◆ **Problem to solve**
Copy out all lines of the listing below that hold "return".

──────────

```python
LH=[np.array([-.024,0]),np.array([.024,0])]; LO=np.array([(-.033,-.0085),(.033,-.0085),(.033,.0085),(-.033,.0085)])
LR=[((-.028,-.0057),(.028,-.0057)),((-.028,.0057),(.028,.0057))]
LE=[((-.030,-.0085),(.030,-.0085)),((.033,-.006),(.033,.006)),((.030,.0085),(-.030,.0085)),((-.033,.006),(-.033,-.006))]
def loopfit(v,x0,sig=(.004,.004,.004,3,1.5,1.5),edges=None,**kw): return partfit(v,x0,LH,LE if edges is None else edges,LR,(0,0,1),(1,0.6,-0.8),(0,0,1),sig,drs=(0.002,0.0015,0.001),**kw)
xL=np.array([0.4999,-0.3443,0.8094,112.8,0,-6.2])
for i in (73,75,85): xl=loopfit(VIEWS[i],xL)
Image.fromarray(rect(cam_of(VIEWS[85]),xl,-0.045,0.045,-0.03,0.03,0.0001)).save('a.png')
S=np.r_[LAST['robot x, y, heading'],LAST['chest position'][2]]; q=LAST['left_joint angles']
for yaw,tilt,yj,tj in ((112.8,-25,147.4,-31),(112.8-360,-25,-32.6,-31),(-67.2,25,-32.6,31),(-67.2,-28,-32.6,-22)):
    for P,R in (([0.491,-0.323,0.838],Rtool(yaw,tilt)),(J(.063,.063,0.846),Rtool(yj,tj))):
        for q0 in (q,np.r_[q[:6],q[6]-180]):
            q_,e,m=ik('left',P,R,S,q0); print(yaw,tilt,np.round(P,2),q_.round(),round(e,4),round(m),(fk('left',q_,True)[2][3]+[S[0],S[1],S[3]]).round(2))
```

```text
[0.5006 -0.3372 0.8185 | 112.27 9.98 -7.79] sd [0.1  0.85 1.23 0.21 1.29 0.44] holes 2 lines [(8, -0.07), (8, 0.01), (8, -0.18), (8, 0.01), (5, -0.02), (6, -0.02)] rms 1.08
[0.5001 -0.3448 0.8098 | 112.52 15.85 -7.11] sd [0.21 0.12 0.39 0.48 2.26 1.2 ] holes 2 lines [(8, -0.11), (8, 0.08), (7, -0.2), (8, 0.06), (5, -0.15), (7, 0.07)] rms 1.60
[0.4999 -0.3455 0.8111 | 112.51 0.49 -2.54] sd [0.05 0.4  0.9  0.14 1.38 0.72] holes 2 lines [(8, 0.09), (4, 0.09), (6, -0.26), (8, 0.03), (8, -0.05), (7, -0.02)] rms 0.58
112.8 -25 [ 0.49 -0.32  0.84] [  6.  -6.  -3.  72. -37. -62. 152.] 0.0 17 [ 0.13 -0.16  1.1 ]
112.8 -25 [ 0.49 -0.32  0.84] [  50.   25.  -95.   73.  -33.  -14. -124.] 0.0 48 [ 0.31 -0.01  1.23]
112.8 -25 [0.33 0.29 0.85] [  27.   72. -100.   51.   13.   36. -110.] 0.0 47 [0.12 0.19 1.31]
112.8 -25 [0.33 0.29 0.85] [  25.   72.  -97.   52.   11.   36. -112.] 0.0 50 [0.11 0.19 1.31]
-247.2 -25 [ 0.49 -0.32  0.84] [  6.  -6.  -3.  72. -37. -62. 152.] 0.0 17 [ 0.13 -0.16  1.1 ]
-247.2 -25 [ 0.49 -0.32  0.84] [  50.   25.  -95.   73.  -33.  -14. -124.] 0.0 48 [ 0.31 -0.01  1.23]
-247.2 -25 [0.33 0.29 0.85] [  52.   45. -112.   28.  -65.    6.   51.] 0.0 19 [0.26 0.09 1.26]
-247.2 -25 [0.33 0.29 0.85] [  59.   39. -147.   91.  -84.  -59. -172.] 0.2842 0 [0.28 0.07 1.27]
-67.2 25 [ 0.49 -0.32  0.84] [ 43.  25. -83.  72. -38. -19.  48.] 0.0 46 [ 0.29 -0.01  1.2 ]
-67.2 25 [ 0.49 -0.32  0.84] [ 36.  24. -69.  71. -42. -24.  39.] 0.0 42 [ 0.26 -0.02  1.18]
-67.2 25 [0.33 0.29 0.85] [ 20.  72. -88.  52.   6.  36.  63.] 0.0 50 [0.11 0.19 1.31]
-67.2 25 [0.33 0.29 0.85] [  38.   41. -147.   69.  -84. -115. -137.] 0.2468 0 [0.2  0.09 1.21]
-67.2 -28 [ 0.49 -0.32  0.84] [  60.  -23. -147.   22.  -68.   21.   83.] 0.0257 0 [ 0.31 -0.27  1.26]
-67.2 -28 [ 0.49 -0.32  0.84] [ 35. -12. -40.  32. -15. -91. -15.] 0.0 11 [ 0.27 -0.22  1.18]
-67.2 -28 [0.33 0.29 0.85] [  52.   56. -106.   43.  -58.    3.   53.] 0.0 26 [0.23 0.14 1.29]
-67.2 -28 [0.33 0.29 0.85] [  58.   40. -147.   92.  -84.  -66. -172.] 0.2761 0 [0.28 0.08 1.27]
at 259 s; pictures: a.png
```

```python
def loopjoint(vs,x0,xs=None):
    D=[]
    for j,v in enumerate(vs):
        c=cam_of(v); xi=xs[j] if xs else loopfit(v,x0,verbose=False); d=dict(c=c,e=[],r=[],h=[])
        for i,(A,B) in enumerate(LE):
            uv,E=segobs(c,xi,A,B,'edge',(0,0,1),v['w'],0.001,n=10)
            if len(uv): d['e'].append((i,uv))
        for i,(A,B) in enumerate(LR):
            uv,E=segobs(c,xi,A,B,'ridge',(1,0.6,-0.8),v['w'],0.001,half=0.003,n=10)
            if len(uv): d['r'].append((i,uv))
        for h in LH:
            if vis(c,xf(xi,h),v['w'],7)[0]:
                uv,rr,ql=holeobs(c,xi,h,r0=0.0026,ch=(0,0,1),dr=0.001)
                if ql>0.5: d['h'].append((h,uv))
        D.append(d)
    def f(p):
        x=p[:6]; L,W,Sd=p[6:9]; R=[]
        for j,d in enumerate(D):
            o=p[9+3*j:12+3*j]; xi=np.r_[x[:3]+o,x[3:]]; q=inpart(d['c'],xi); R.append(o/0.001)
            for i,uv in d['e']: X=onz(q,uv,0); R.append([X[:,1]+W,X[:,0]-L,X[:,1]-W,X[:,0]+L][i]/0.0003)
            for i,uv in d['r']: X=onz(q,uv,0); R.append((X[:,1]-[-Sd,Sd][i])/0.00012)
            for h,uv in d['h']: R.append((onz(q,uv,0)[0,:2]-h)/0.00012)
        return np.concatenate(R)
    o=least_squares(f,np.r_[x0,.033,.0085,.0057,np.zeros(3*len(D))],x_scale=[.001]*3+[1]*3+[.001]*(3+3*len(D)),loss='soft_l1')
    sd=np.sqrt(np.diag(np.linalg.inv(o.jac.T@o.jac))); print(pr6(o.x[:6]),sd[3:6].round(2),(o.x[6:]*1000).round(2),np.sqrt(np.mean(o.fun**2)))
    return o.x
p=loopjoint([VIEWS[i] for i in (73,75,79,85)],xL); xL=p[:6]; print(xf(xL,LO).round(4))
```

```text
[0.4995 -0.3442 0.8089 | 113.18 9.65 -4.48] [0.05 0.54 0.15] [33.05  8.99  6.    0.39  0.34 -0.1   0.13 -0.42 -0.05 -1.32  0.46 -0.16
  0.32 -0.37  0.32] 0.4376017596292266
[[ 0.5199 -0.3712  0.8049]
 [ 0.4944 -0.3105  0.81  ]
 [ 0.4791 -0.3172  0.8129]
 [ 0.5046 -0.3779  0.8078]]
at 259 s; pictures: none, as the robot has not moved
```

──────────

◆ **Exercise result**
def loopfit(v,x0,sig=(.004,.004,.004,3,1.5,1.5),edges=None,**kw): return partfit(v,x0,LH,LE if edges is None else edges,LR,(0,0,1),(1,0.6,-0.8),(0,0,1),sig,drs=(0.002,0.0015,0.001),**kw)
        return np.concatenate(R)
    return o.x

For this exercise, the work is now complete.